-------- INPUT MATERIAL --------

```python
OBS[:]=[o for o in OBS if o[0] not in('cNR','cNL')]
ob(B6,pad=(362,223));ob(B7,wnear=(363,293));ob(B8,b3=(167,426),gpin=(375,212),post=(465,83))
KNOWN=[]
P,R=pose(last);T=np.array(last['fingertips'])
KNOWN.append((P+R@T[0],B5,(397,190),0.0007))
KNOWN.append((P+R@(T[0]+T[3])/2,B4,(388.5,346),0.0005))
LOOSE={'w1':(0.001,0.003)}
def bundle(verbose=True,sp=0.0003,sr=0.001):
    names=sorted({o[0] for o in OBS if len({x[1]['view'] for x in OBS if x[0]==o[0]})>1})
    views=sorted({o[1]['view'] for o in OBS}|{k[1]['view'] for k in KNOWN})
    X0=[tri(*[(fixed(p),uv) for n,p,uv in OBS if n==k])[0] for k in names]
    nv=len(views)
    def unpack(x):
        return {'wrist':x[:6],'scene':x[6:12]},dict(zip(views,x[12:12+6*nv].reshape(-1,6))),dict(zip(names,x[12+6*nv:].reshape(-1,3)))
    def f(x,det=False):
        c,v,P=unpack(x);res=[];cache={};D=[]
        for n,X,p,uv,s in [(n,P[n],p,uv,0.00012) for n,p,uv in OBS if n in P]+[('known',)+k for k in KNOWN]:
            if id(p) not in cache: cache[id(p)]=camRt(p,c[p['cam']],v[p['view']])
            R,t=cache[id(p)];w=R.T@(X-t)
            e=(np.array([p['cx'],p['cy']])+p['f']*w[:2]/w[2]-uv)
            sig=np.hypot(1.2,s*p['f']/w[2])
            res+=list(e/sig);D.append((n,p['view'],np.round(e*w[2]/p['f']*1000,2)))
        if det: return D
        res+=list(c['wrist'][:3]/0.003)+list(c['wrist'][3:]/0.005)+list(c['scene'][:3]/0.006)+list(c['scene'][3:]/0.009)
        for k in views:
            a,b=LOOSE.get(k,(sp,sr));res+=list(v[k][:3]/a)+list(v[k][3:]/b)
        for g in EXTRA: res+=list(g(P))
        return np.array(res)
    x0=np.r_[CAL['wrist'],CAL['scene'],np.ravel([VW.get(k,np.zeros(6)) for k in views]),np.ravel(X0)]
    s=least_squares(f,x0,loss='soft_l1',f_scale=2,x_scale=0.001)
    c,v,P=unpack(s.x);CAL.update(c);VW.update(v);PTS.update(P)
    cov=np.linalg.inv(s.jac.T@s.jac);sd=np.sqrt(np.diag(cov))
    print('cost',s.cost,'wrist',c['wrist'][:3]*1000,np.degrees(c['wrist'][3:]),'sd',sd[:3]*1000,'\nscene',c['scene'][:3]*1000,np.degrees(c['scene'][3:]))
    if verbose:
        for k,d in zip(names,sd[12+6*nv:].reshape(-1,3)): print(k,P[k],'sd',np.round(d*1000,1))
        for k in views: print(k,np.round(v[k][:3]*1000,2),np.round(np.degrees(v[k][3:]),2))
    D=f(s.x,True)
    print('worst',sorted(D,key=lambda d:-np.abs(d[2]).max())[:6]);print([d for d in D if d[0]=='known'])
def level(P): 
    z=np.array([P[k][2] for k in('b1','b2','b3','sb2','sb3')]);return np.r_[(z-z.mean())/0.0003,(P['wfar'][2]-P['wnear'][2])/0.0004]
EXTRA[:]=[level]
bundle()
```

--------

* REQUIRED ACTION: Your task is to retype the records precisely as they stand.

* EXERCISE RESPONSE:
```python
OBS[:]=[o for o in OBS if o[0] not in('cNR','cNL')]
ob(B6,pad=(362,223));ob(B7,wnear=(363,293));ob(B8,b3=(167,426),gpin=(375,212),post=(465,83))
KNOWN=[]
P,R=pose(last);T=np.array(last['fingertips'])
KNOWN.append((P+R@T[0],B5,(397,190),0.0007))
KNOWN.append((P+R@(T[0]+T[3])/2,B4,(388.5,346),0.0005))
LOOSE={'w1':(0.001,0.003)}
def bundle(verbose=True,sp=0.0003,sr=0.001):
    names=sorted({o[0] for o in OBS if len({x[1]['view'] for x in OBS if x[0]==o[0]})>1})
    views=sorted({o[1]['view'] for o in OBS}|{k[1]['view'] for k in KNOWN})
    X0=[tri(*[(fixed(p),uv) for n,p,uv in OBS if n==k])[0] for k in names]
    nv=len(views)
    def unpack(x):
        return {'wrist':x[:6],'scene':x[6:12]},dict(zip(views,x[12:12+6*nv].reshape(-1,6))),dict(zip(names,x[12+6*nv:].reshape(-1,3)))
    def f(x,det=False):
        c,v,P=unpack(x);res=[];cache={};D=[]
        for n,X,p,uv,s in [(n,P[n],p,uv,0.00012) for n,p,uv in OBS if n in P]+[('known',)+k for k in KNOWN]:
            if id(p) not in cache: cache[id(p)]=camRt(p,c[p['cam']],v[p['view']])
            R,t=cache[id(p)];w=R.T@(X-t)
            e=(np.array([p['cx'],p['cy']])+p['f']*w[:2]/w[2]-uv)
            sig=np.hypot(1.2,s*p['f']/w[2])
            res+=list(e/sig);D.append((n,p['view'],np.round(e*w[2]/p['f']*1000,2)))
        if det: return D
        res+=list(c['wrist'][:3]/0.003)+list(c['wrist'][3:]/0.005)+list(c['scene'][:3]/0.006)+list(c['scene'][3:]/0.009)
        for k in views:
            a,b=LOOSE.get(k,(sp,sr));res+=list(v[k][:3]/a)+list(v[k][3:]/b)
        for g in EXTRA: res+=list(g(P))
        return np.array(res)
    x0=np.r_[CAL['wrist'],CAL['scene'],np.ravel([VW.get(k,np.zeros(6)) for k in views]),np.ravel(X0)]
    s=least_squares(f,x0,loss='soft_l1',f_scale=2,x_scale=0.001)
    c,v,P=unpack(s.x);CAL.update(c);VW.update(v);PTS.update(P)
    cov=np.linalg.inv(s.jac.T@s.jac);sd=np.sqrt(np.diag(cov))
    print('cost',s.cost,'wrist',c['wrist'][:3]*1000,np.degrees(c['wrist'][3:]),'sd',sd[:3]*1000,'\nscene',c['scene'][:3]*1000,np.degrees(c['scene'][3:]))
    if verbose:
        for k,d in zip(names,sd[12+6*nv:].reshape(-1,3)): print(k,P[k],'sd',np.round(d*1000,1))
        for k in views: print(k,np.round(v[k][:3]*1000,2),np.round(np.degrees(v[k][3:]),2))
    D=f(s.x,True)
    print('worst',sorted(D,key=lambda d:-np.abs(d[2]).max())[:6]);print([d for d in D if d[0]=='known'])
def level(P): 
    z=np.array([P[k][2] for k in('b1','b2','b3','sb2','sb3')]);return np.r_[(z-z.mean())/0.0003,(P['wfar'][2]-P['wnear'][2])/0.0004]
EXTRA[:]=[level]
bundle()
```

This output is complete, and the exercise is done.